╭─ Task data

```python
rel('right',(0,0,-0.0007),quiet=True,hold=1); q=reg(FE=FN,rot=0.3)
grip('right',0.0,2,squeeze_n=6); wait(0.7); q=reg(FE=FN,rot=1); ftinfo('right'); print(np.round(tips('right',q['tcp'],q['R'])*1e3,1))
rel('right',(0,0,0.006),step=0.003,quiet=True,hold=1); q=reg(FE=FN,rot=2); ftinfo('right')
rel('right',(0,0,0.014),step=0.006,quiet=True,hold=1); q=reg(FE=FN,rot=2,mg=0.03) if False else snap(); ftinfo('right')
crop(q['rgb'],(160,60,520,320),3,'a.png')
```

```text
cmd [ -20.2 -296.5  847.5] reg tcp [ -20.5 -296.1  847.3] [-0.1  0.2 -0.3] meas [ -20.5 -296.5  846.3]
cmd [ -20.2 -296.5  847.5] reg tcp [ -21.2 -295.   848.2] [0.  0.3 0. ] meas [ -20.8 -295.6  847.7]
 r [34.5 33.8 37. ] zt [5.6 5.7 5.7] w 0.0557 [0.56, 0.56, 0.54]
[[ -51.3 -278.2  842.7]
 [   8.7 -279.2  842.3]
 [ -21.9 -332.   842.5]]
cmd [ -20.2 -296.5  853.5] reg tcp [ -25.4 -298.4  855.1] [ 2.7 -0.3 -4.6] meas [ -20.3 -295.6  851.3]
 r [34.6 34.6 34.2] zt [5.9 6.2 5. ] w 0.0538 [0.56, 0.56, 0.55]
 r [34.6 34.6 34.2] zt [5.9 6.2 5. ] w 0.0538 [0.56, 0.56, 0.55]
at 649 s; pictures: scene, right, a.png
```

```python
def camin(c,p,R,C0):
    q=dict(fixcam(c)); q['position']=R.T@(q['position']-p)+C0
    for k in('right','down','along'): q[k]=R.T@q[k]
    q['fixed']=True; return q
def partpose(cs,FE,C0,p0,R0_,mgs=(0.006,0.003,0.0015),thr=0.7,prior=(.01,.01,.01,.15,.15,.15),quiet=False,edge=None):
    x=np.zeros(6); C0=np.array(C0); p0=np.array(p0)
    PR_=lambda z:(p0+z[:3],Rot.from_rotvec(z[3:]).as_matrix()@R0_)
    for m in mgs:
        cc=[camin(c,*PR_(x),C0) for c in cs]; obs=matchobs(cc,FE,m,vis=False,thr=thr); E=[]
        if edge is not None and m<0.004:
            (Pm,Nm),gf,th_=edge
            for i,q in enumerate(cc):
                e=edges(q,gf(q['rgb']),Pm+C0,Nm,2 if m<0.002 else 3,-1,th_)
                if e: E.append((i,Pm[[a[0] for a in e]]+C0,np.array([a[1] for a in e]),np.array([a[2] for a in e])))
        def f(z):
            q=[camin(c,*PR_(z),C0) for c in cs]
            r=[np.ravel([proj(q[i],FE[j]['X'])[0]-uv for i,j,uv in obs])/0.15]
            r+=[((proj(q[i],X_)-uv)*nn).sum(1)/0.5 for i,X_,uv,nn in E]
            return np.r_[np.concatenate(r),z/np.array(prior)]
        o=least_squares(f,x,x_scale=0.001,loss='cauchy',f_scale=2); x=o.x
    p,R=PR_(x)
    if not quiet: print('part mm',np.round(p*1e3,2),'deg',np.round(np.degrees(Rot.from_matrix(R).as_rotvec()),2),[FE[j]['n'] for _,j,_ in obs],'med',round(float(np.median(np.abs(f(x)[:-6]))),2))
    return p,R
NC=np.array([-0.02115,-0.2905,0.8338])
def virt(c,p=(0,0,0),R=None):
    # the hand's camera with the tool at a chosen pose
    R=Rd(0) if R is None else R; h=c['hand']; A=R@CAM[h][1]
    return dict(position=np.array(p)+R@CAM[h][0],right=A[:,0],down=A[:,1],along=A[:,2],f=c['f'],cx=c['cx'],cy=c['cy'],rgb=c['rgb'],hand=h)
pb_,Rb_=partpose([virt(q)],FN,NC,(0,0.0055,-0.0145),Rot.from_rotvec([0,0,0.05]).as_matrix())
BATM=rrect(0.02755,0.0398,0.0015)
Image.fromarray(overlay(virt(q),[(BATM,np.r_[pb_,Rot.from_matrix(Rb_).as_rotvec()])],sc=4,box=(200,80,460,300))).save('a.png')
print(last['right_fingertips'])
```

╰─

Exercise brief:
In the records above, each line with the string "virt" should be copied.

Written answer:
def virt(c,p=(0,0,0),R=None):
pb_,Rb_=partpose([virt(q)],FN,NC,(0,0.0055,-0.0145),Rot.from_rotvec([0,0,0.05]).as_matrix())
Image.fromarray(overlay(virt(q),[(BATM,np.r_[pb_,Rot.from_matrix(Rb_).as_rotvec()])],sc=4,box=(200,80,460,300))).save('a.png')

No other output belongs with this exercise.